Lorenzo Williams

Personal information
- Born:: October 23, 1984 (age 40) Midwest City, Oklahoma, U.S.
- Height:: 6 ft 1 in (1.85 m)
- Weight:: 260 lb (118 kg)

Career information
- College:: Missouri
- Position:: Defensive lineman
- NFL draft:: 2008: undrafted

Career history
- Baltimore Ravens (2008)*; Montreal Alouettes (2008)*; Carolina Panthers (2008–2009)*;
- * Offseason and/or practice squad member only

Career highlights and awards
- First-team All-Big 12 (2007); First-team Freshman All-Big 12 (2004);
- Stats at CFL.ca (archive)

= Lorenzo Williams (American football) =

American gridiron football player (born 1984)

Lorenzo Williams (born October 23, 1984) is an American former professional football defensive tackle. He played college football for the Missouri Tigers.

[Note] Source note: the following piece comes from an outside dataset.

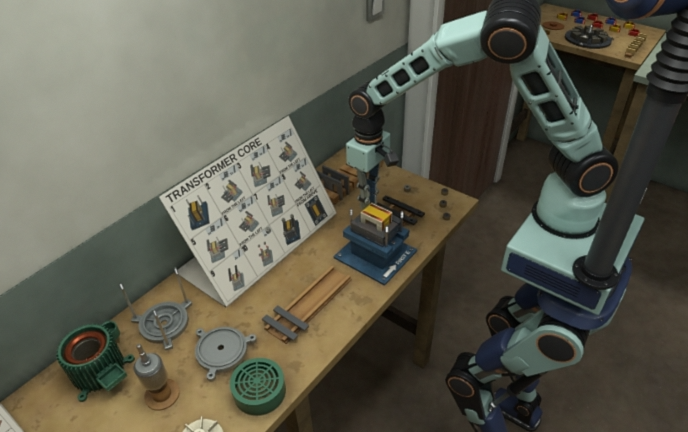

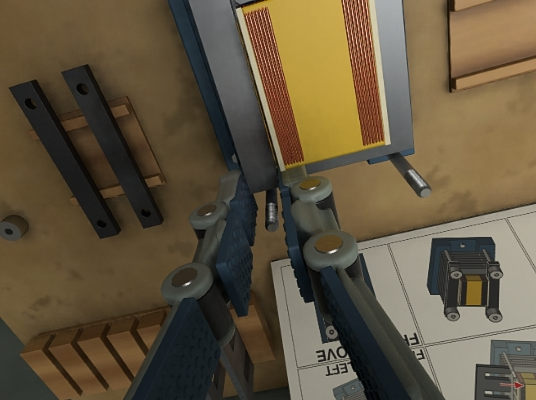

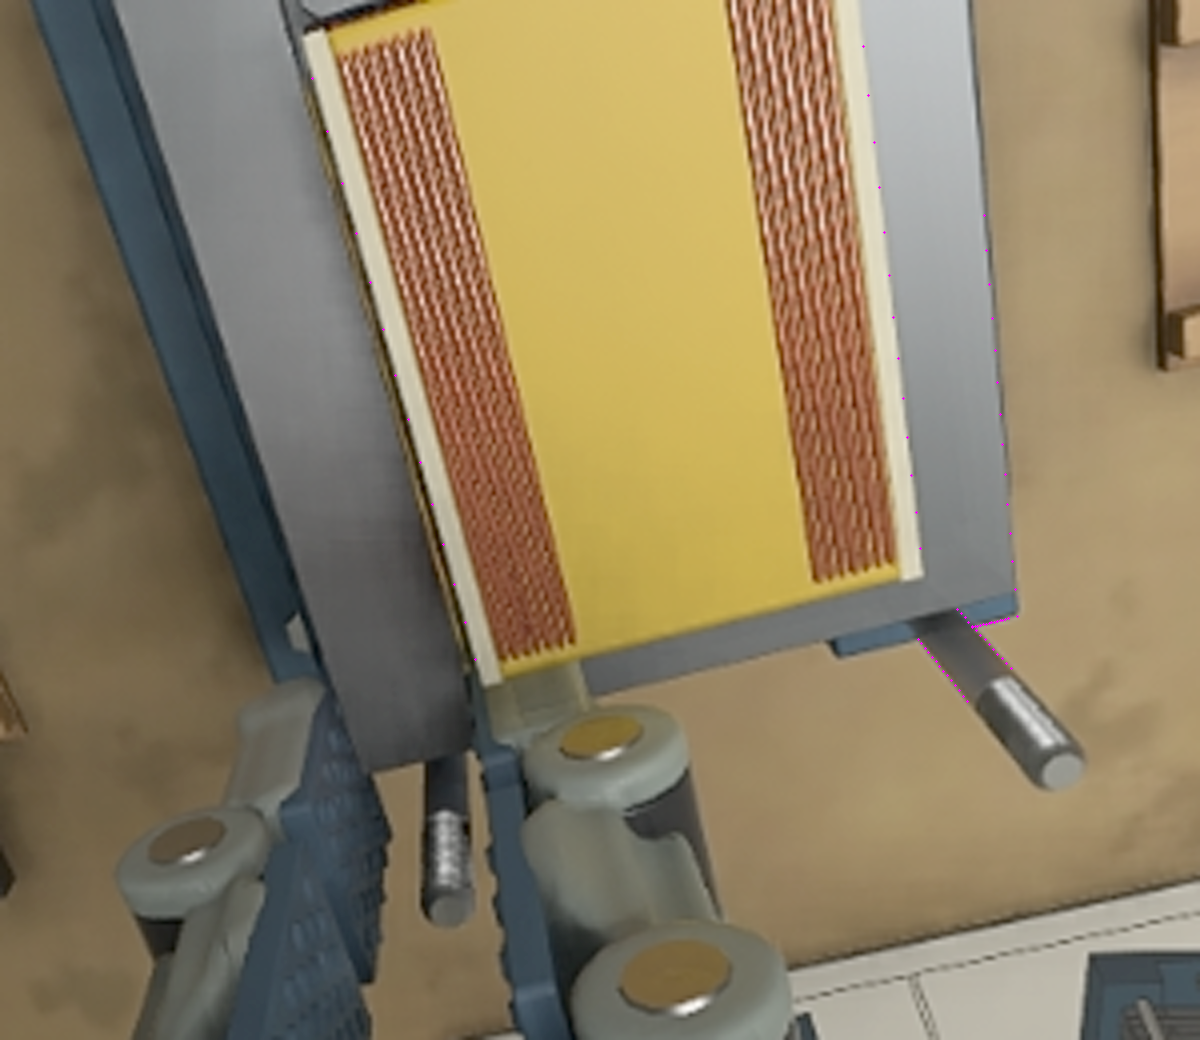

Williams has been a member of the Baltimore Ravens and Carolina Panthers of the National Football League (NFL) and the Montreal Alouettes of the Canadian Football League (CFL).

==College career==
As a redshirt freshman, Williams played in eleven games, making 21 tackles and 1 sack, with his best game coming against Kansas when he made 6 tackles. He also had 3 tackles against Troy, Oklahoma State and Baylor. After the season, he was named to the first-team freshman All-Big 12.

Williams, as a sophomore he started in Missouri's twelve games. In his first year as a defensive tackle, Williams recorded 35 tackles, 5½ sacks and 9½ tackles for losses.

In his junior year, Williams, recorded 53 tackles, 10½ tackles for losses and 6 sacks. He also recovered 3 fumbles and forced 2 others.

As a senior, Williams was voted one of four team captains by his team members. Williams recorded 34 tackles, 12 1/2 tackles for a loss and 7 1/2 sacks. He also had 3 forced fumbles, 3 recovered fumbles, 4 blocked kicks, 2 sacks were for safeties and 1 touchdown. He finished #4 in sacks in University of Missouri football history (behind Brian Smith, Justin Smith and Aldon Smith. He was also #1 in the Big 12 in career sacks (20) in 2007 before being surpassed by Ndamukong Suh. He was also named first-team All-Big 12.

==Professional career==

===Baltimore Ravens===
Williams was signed as an undrafted free agent by the Baltimore Ravens on April 29, 2008. He was released during the Ravens final cuts on August 30, 2008.

===Montreal Alouettes===
On September 20, 2008, Williams was signed to the practice squad of the Montreal Alouettes.

===Carolina Panthers===
Williams was signed to the practice squad of the Carolina Panthers on December 23, 2008. When his contract expired after the 2008 season he was re-signed to a future contract on January 14, 2009. He was waived on August 31.

===Galactic Fun Zone===
After his football career, Williams choose to become a small business owner. He opened Galactic Fun Zone, a college project, in August 2010. Galactic Fun Zone is a family entertainment center that includes Laser Tag Arcade and 8 lane Bowling Alley. He was awarded as the SBA Small Business of the Year for Innovation and Entrepreneurship in 2010.